In response, one could perhaps reformulate López-Guerra’s objection in the following way: Although legitimate, the proper scope of the democratic collective’s interest in democratic self-determination, and thus in being able to define its identity, partly depends on the countervailing interest serious criminal wrongdoers have in voting. The question, then, is whether the interest in self-determination can be realized without disenfranchising felons. If so, there seems to be no reason for allowing felon disenfranchisement. Now, whether this is a more convincing way of formulating the argument in part depends on what counts as sufficiently realizing the interest in democratic self-determination. To be sure, it is true that a democratic collective can satisfy this interest, at least to a certain degree, without disenfranchising felons. Yet, the relevant question here does not seem to be whether a collective’s general interest in self-determination can be sufficiently realized, but whether a particular identity—such as that inherent to the attitudinal response described above—can be asserted without felon disenfranchisement. Moreover, one can perhaps also stress (as I have done in response to López-Guerra’s second objection) that the collective interest is not necessarily something that must be countervailing to serious criminal wrongdoers’ interest in voting. It is indeed arguable that these wrongdoers, at least ex ante, are included in the collective that has this interest in the first place. Therefore, if disenfranchisement based on felony can be a legitimate part of how of the democratic community defines its identity, then this is an interest that felons-to-be also share, or at least ideally so, in virtue of being members of the same community.11
Although it is not fully sufficient to refute the argument from democratic self-determination, I believe that López-Guerra’s third objection highlights a possible limitation of the argument. If a political collective, for instance, adopts disenfranchisement as part of saying that “we see ourselves as a punitive collective that deliberately chooses to punish those who violate important normative constraints not only by depriving them their freedom of movement and their liberty but also by barring them from voting,” it is indeed reasonable to question whether disenfranchisement is necessary to express a punitive attitude or whether any of the common rationales (deterrence, incapacitation, reform, or retribution) for punishing criminal offenders cannot be fulfilled without disenfranchisement.12 The argument from democratic self-determination is valid insofar as the endorsement of disenfranchisement laws is made on non-punitive grounds. However, as Altman stresses, the argument does not presuppose that disenfranchisement is a punishment. Rather, we can think of disenfranchisement as “a statement about the standards to which the state will hold each citizen if she is to retain her claim to be a full and equal member of the political community” (Altman 2005, 265). In other words, disenfranchisement should not be seen as a punishment (i.e., a condemnatory burden or deprivation imposed for a criminal offense); rather, it should be viewed as a civil disqualification due to having violated an important normative constraint of the sort I discussed in reply to López-Guerra’s first objection (see also section II). In light of López-Guerra’s third objection, then, the argument from democratic self-determination is valid only insofar as disenfranchisement is a form of civil disqualification.

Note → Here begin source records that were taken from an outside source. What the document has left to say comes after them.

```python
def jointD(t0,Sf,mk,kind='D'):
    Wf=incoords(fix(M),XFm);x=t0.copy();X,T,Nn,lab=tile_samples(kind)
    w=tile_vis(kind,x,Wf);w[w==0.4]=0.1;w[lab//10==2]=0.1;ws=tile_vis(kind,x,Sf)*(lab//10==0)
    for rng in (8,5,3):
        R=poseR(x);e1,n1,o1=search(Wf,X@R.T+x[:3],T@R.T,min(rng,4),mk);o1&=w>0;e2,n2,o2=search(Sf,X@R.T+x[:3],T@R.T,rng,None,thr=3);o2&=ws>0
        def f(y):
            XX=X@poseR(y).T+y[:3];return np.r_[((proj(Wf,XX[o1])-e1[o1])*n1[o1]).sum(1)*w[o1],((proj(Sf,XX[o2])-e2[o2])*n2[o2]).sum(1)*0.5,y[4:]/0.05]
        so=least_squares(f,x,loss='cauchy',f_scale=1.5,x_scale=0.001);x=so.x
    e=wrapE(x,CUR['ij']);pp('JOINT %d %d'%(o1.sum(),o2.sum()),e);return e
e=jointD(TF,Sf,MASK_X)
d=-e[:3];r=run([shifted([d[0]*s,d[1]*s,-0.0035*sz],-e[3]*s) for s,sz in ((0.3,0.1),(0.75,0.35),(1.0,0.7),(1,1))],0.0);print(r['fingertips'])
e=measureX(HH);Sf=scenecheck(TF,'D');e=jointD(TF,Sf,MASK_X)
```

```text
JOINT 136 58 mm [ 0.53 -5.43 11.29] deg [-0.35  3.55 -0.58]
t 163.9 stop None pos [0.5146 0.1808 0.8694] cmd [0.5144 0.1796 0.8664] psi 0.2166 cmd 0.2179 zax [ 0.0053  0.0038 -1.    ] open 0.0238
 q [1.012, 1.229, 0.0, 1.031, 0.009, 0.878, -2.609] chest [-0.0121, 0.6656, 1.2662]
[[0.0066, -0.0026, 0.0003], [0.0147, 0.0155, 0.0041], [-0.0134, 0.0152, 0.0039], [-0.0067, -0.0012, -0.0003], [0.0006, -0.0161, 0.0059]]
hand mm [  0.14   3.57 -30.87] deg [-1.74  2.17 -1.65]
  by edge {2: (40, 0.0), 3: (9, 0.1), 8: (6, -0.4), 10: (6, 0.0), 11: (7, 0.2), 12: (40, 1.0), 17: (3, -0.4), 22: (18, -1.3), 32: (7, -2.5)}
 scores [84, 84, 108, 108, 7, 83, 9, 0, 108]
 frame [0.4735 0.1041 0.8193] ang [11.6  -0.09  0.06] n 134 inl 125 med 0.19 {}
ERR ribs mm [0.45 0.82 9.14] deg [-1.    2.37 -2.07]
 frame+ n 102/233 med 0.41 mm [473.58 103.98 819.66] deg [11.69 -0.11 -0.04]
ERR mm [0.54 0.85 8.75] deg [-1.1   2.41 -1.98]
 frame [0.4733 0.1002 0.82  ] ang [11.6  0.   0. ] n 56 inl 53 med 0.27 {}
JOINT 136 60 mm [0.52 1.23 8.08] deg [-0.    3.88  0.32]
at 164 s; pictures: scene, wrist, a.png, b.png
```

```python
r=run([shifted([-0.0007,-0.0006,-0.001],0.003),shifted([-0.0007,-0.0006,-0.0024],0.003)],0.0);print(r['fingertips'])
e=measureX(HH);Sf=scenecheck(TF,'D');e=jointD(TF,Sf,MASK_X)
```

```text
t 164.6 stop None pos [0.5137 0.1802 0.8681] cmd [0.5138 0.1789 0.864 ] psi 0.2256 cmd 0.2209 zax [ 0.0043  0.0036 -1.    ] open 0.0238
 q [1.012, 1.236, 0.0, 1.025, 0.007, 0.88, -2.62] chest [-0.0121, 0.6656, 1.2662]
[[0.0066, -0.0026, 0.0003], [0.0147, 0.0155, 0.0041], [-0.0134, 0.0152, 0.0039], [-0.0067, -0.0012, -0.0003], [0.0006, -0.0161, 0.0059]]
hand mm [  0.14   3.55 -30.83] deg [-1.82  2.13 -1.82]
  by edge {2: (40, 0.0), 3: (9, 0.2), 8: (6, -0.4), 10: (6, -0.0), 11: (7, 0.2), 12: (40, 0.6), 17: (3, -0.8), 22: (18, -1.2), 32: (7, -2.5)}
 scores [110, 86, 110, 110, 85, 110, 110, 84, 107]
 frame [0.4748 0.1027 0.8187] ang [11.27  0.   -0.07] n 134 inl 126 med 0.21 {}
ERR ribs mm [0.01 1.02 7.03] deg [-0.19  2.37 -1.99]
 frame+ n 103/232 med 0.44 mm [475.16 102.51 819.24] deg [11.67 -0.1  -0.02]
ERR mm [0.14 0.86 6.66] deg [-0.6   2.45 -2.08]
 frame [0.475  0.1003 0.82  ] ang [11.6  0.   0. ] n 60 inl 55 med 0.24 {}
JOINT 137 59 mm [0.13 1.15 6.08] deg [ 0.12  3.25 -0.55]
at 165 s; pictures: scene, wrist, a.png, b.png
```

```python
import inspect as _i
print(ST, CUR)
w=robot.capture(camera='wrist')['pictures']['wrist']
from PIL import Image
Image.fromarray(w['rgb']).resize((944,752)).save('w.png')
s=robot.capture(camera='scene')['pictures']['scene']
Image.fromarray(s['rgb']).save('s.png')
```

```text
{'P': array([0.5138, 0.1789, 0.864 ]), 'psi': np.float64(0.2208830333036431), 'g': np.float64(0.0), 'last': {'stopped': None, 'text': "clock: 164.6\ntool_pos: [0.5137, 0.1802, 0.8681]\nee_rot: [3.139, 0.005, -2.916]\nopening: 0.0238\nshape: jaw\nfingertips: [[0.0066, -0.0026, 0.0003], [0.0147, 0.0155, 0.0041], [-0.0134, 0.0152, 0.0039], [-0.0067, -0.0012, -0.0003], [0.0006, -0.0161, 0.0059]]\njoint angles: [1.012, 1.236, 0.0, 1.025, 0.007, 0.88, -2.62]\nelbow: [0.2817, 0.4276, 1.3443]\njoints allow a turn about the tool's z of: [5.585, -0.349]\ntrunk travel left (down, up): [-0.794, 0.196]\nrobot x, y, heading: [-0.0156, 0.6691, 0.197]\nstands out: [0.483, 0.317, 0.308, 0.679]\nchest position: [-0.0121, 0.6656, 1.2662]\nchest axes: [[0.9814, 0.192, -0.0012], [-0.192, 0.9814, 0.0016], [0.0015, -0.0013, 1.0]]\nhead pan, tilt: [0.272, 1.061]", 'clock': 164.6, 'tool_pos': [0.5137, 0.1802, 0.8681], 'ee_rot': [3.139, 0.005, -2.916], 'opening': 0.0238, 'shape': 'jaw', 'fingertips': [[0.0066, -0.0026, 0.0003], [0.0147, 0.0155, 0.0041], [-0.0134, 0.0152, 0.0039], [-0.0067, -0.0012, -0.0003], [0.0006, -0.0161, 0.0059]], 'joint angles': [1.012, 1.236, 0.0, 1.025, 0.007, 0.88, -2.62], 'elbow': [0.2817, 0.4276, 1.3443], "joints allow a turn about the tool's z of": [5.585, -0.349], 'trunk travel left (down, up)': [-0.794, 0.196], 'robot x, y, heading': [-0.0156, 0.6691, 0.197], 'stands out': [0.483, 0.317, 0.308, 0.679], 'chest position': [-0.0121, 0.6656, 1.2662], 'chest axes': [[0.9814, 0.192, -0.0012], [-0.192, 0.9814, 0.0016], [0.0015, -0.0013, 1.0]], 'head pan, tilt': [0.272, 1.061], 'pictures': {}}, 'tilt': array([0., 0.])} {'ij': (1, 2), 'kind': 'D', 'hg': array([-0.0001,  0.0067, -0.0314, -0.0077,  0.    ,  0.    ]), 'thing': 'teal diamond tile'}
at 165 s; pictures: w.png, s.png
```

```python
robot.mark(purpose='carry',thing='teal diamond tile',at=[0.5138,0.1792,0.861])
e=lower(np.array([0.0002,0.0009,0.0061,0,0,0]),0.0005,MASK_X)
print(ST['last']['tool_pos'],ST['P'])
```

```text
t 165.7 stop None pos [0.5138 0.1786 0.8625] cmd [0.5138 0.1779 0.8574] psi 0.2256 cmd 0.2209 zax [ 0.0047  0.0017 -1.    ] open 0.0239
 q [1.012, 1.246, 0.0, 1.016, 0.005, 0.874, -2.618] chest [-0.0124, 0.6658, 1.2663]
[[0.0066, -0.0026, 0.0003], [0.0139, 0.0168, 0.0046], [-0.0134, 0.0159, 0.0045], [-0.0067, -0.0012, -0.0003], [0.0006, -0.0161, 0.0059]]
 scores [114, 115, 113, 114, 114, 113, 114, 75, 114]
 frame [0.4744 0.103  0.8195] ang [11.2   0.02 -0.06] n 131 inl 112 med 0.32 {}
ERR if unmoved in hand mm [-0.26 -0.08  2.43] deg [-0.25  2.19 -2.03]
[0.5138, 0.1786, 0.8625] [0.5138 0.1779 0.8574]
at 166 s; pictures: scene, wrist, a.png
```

One obvious response to this is to question how to determine that a civil disqualification is not a form of punishment. Indeed, in some jurisdictions, it is not treated as such. For instance, in the United States, civil disqualifications—including disenfranchisement—are not stated in pleas. However, this should not lead to the conclusion that these disqualifications are not ultimately punishments. As Travis (2002) argues, civil disqualifications of this sort might well be referred to as invisible punishments (16). This is especially true of practices where the disenfranchisement continues beyond the actual sentence. Travis’s suggestion concerning how to address this and other civil disqualifications associated with being a felon is that they should be made visible (in other words, they should be stated in a plea). Moreover, as they become visible, they should equally be constrained by concerns about proportionality in sentencing (Travis 2002, 35). A more worrying problem with this reply, however, is the issue of how to distinguish different sorts of civil disqualifications from each other, where one amounts to punishment and another does not. A relatively widespread definition of legal punishment is any deprivation, suffering, or constraint of liberty imposed on criminal offenders by the state or judicial authority as a direct legal consequence of those offenders’ unlawful behavior (e.g., Cholbi 2002, 2010). Using this definition, one might argue that felon disenfranchisement is a form of legal punishment. Disenfranchisement may also qualify as a form of punishment according to the so-called expressivist definitions of punishment, which emphasizes that punishment essentially expresses censure, condemnation, or denunciation.13 It is hard to deny that felon disenfranchisement can have an expressive dimension of this sort, as it states that those who commit serious wrongdoings are no longer considered full members of the community. Thus, the distinction between civil disqualifications and punishment is perhaps not as that clear as a proponent of the argument from democratic self-determination would wish.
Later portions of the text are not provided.